Malcom Preston, PwC’s global lead for sustainability and climate change, said: “The reality is, the level of corporate and national ambition on emissions reduction is nowhere near what is required.”

Put simply, corporations and governments together are failing to do what needs to be done.

Comments

  1. “Put simply, corporations and governments together are failing to do what (environmental activists say) needs to be done.” However, they are doing far more to reduce carbon emissions than the developing countries of Asia, which continue to rapidly increase their carbon emissions.

    We ignore the global nature of carbon emissions at great peril. It is not possible to begin reducing global annual carbon emissions until we first stop increasing them.

  2. Great post, Marc. DJSI looks to be underperforming the main index.

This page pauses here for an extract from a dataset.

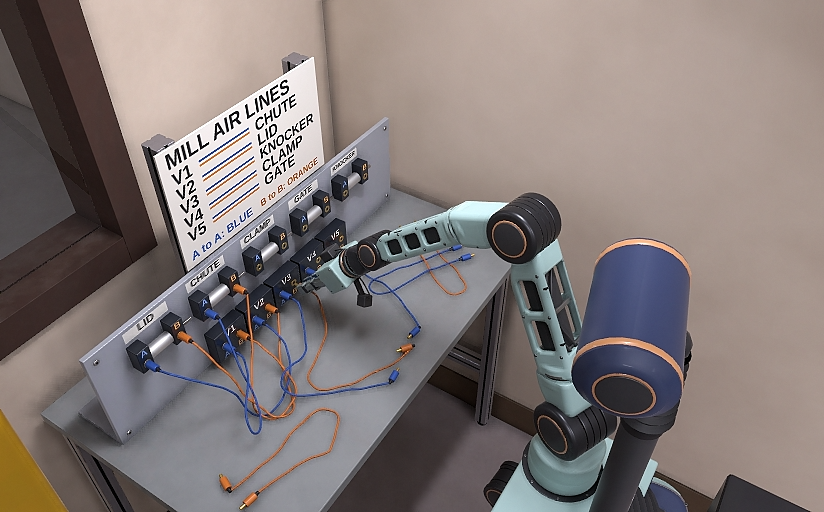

Sustainability – as currently practiced – works as an overhead for businesses not a driver of innovation and cost savings. HP is the classic case. Is there a more ambitious index that is outperforming business as usual?

  3. My employer, UPS, is one of those companies that celebrated inclusion on the DJI and CDPI this week with a 99, tying with Microsoft as a top scorer in the U.S.. In addition to pride, we see both of these indexes as a way to demonstrate a commitment to transparency so that investors and consumers can make buying decisions based on facts. All that data collection eventually is used to make us more efficient and improves our ability to manage our resources wisely. And that’s good news for investors and our customers.

  4. Mark, your post hits on many good points and as sustainable investors, our firm, Boardwalk Capital Management, has a different take on many of them. First, on DJSI – We chose not to benchmark to it. There was too much turnover in constituents, thanks to an arbitrary cut off level. IBM did nothing wrong this year, but because another firm increased in rank, it “needed to be deleted”. Investors don’t think this way. (Also, including Canada has hurt performance vs. the S&P500. One need not build a portfolio this way if they are tracking US companies.)

    On oil and sustainability: Best of class is laudable, regardless of industry. So called “social funds” often underperformed because they avoided whole industries. So why not recognize that we will use fossil fuels for many years to come? Invest in the best of them.

    Lastly, market-like performance with a smaller environmental footprint is a WIN! is shows investors that one need not sacrifice performance to benefit society. The CDP has shown that companies who disclose outperform, on average. A big exception is Apple who stubbornly resists calls to give investors more info on carbon.
    Try outperforming the index these days without owning Apple… It ain’t easy.